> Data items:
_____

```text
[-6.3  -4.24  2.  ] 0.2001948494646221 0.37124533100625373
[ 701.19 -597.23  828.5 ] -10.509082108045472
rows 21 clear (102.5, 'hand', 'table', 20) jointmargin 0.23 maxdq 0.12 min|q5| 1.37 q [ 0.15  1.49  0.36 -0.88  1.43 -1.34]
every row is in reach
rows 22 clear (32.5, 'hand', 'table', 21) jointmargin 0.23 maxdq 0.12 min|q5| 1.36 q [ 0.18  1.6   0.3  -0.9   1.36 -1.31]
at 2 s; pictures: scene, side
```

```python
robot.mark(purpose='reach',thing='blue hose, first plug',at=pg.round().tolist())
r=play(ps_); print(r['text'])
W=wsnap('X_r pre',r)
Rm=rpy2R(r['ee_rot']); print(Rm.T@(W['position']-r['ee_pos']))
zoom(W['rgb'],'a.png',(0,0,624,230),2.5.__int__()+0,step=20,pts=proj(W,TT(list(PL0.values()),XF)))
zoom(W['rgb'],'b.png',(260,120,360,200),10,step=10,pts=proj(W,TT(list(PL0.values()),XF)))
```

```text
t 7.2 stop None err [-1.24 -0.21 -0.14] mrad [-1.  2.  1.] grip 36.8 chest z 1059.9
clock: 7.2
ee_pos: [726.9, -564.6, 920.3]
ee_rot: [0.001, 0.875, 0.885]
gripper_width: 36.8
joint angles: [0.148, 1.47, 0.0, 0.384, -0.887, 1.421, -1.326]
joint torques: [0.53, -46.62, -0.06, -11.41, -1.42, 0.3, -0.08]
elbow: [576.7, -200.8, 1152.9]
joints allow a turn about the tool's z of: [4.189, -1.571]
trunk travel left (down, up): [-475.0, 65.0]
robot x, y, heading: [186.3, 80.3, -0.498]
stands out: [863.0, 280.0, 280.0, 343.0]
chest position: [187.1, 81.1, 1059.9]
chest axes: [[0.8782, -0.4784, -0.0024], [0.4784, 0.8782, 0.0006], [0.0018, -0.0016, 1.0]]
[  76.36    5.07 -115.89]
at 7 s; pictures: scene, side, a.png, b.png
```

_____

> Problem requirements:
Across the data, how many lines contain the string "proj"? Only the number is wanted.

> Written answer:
2